Fond farewell to revolutionary

Jessica Hendricks

Mother, teacher, comrade – these and many more is what Jessica Hendricks, 51, was to many as family, friends, colleagues and pupils came in droves to pay tribute to her at her funeral at the Blue Downs United Church on Saturday November 12.

A political activist and founder member of the Rocklands Youth Movement in 1982 and part of the inauguration of the Cape Youth Congress in 1983, Ms Hendricks, who lost her battle with cancer on Tuesday November 8, was also a teacher at Montagu Drive Primary School in Portland and taught English at Rhenish Girls’High School in Stellenbosch from 2008 until of late.

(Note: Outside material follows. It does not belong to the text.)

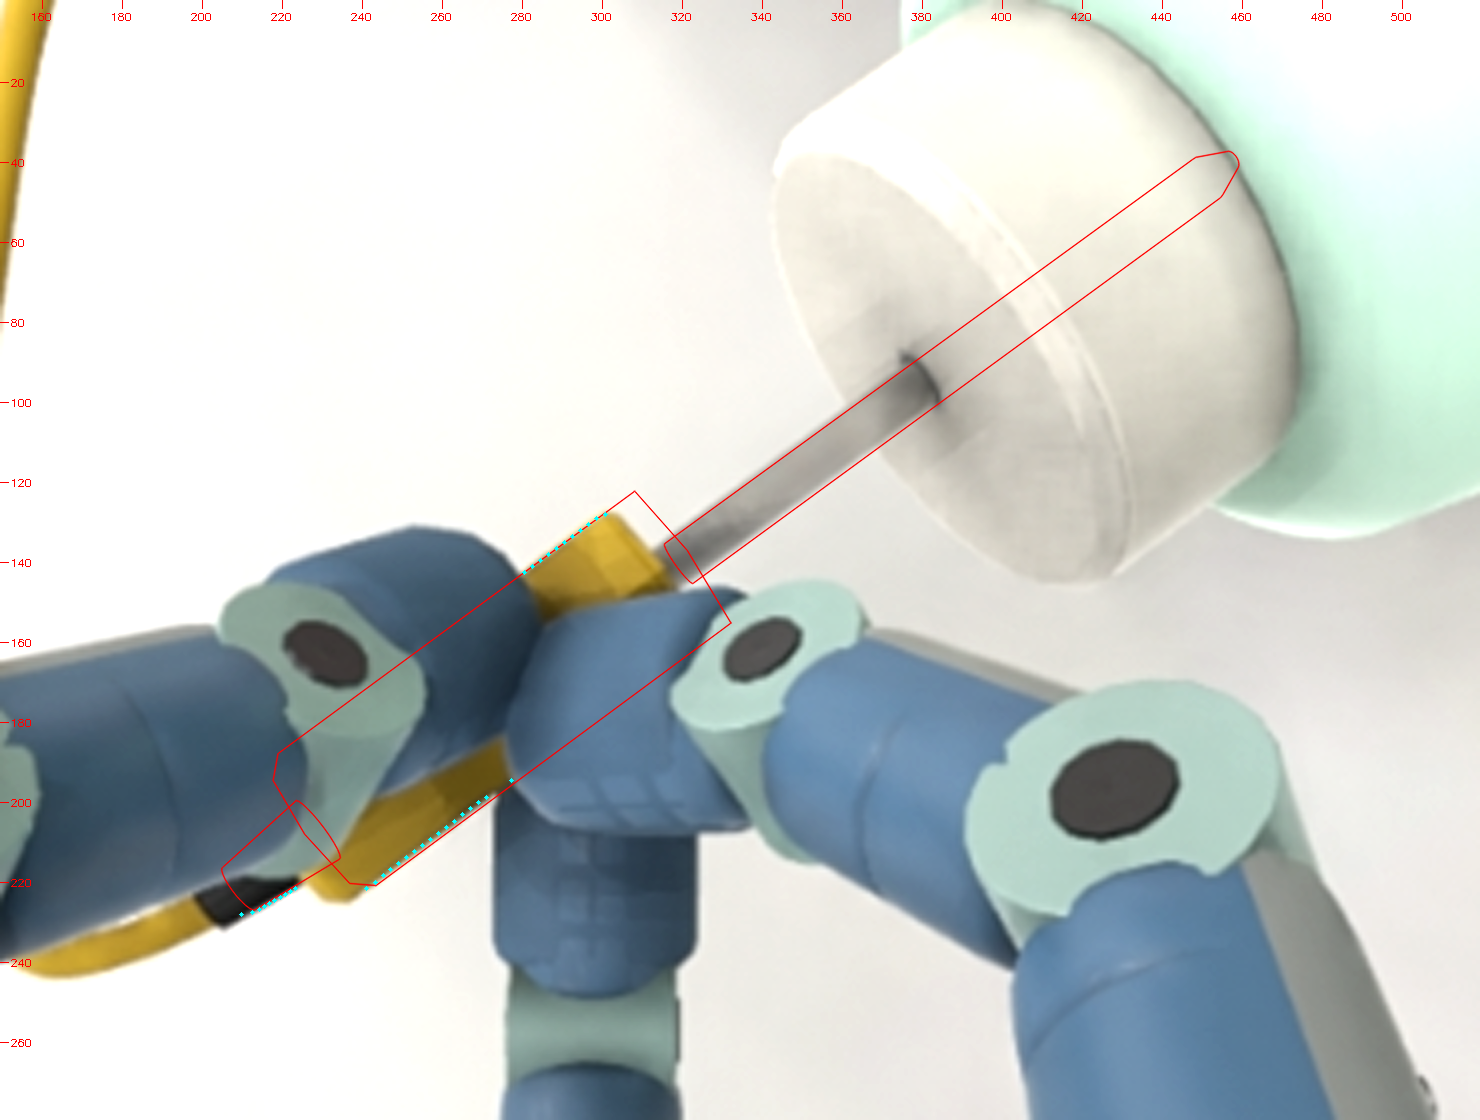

Born to Patricia and the late Basil Hendricks on July 16 1965, Ms Hendricks attended Portland and Rocklands high schools and matriculated in 1983.

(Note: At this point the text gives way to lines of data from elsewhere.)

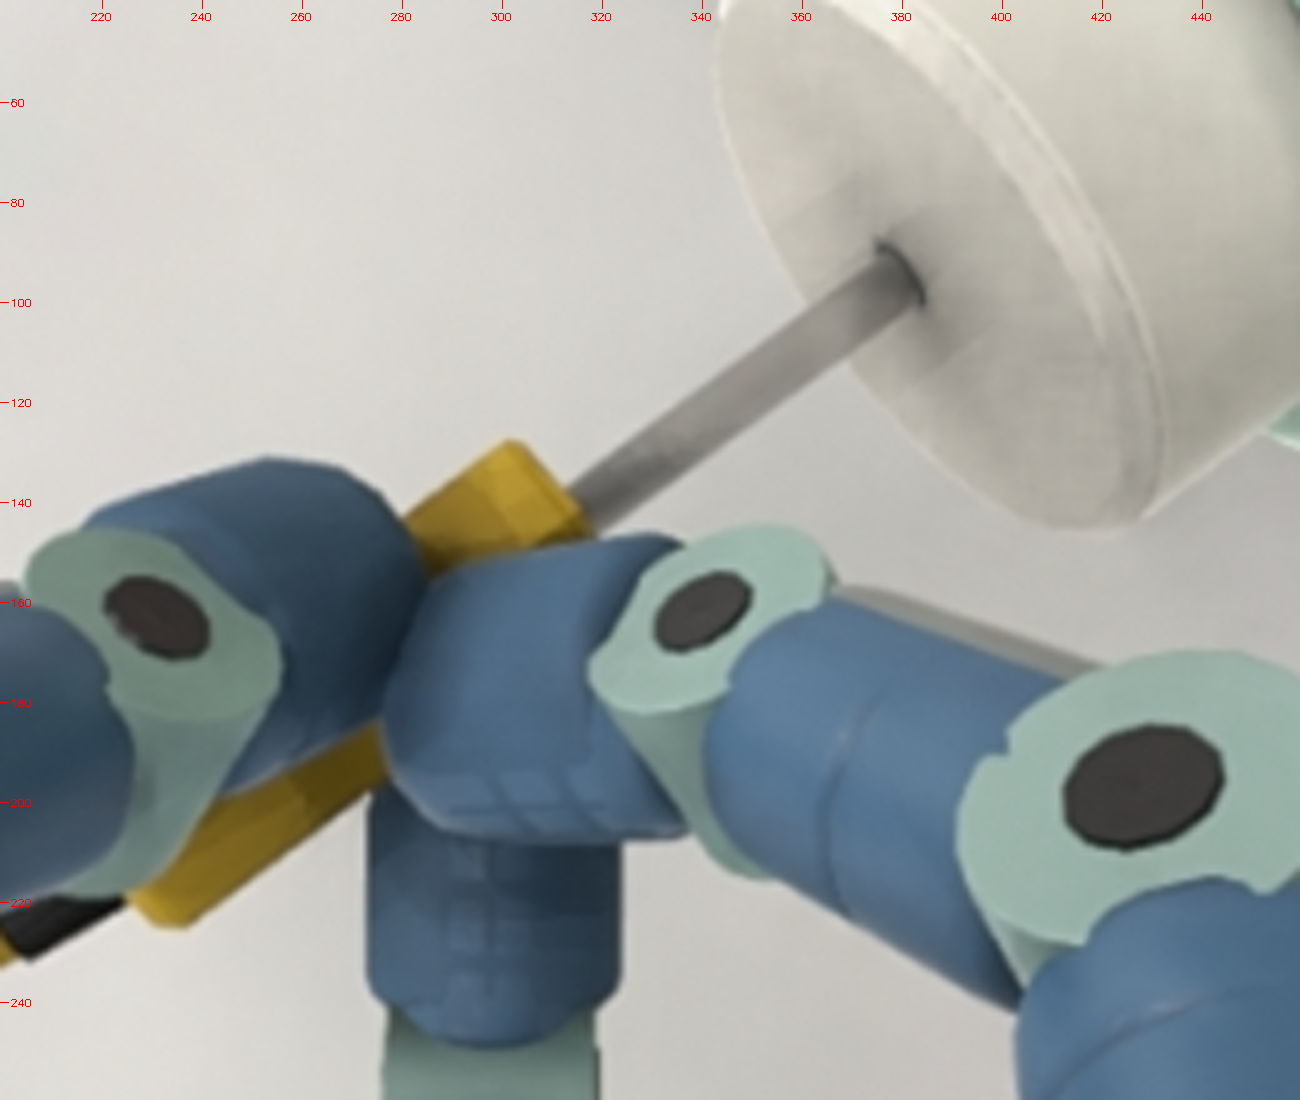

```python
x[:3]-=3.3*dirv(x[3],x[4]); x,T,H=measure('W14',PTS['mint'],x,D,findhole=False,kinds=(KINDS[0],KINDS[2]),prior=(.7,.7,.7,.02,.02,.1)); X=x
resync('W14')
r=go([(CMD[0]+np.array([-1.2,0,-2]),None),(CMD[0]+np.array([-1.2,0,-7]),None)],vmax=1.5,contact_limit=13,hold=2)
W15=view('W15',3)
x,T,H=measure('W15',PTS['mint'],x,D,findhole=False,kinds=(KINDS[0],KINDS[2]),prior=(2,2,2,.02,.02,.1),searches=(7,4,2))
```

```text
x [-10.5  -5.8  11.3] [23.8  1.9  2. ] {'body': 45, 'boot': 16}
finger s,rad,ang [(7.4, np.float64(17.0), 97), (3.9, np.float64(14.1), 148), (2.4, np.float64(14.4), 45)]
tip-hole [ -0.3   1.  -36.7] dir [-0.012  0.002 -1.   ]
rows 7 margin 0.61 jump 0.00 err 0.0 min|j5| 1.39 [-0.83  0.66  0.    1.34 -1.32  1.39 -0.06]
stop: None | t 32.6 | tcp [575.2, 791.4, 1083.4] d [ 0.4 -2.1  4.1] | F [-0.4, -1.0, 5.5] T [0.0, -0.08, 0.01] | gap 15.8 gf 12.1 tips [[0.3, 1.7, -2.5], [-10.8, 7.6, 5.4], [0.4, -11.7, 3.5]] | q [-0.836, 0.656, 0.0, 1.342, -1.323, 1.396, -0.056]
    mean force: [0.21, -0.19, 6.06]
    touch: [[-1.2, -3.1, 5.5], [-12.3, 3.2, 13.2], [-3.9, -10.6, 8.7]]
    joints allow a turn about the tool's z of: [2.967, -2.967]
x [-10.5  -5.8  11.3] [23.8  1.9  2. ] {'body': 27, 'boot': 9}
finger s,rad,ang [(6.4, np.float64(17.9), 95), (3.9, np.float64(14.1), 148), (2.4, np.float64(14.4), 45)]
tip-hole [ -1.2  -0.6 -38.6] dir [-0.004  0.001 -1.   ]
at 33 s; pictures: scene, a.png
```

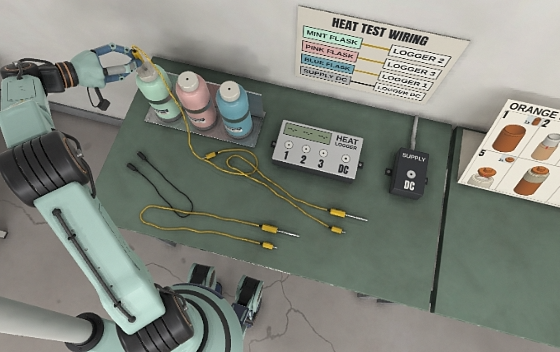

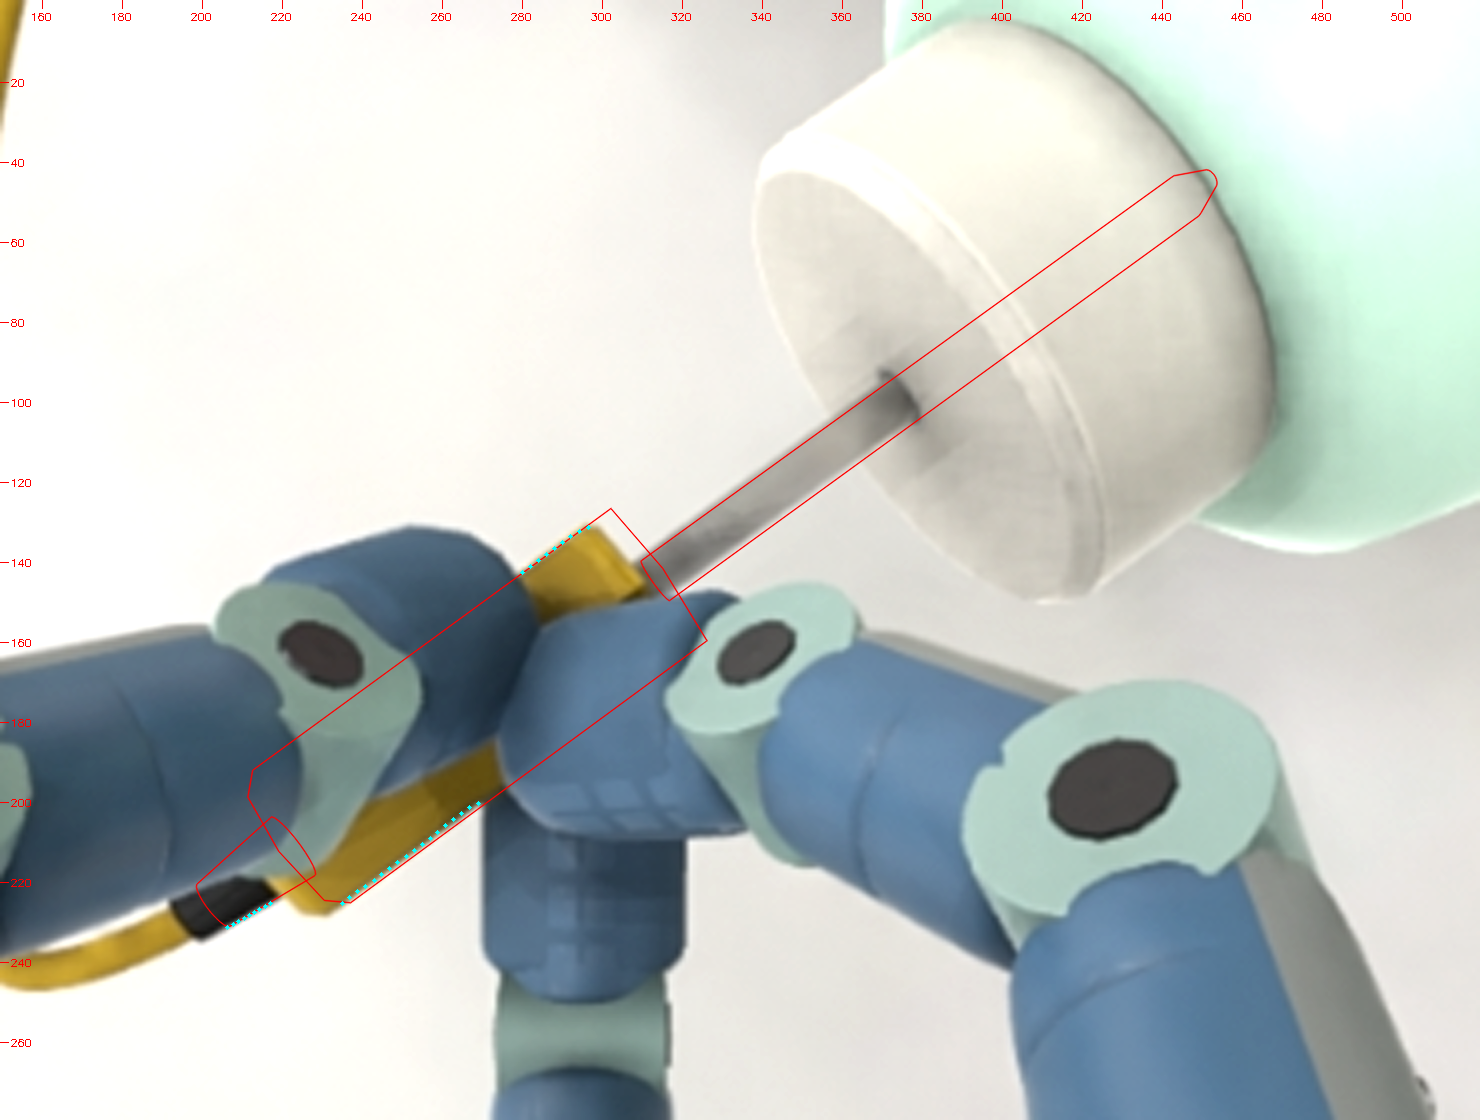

She obtained her teacher qualifications at Hewat College in Cape Town, Dower College in Port Elizabeth and an Honours degree in Linguistics and a Master’s degree in English at the University of the Western Cape.

She married Zain Semaar in 1992 and the couple had a son Riyahn.

Having diverse interests, Ms Hendricks played netball as a teen, belonged to the Krotoa Book Club, loved soccer and her family and friends remember her as someone who loved to party, dance and spend time with them.

They also recalled her love for board games and, “of course, klawerjas”, said her sister Noleen. “She was a sore loser.”

“Despite the solemnness of the occasion, it is good that Jess still brings so many of us, who have not seen each other for some years, together again,” said Logan Wort, another Mitchell’s Plain political activist and former adviser to former cabinet minister, Trevor Manuel.

“I am humbled today to pay tribute to Comrade Jess, as many of us called her. I first met Jessica in 1982 when, with Sharon Davids, Belinda Newman, Colin du Toit and others, we founded the Rocklands Youth Movement. It was to be a path we were to walk for more than 30 years.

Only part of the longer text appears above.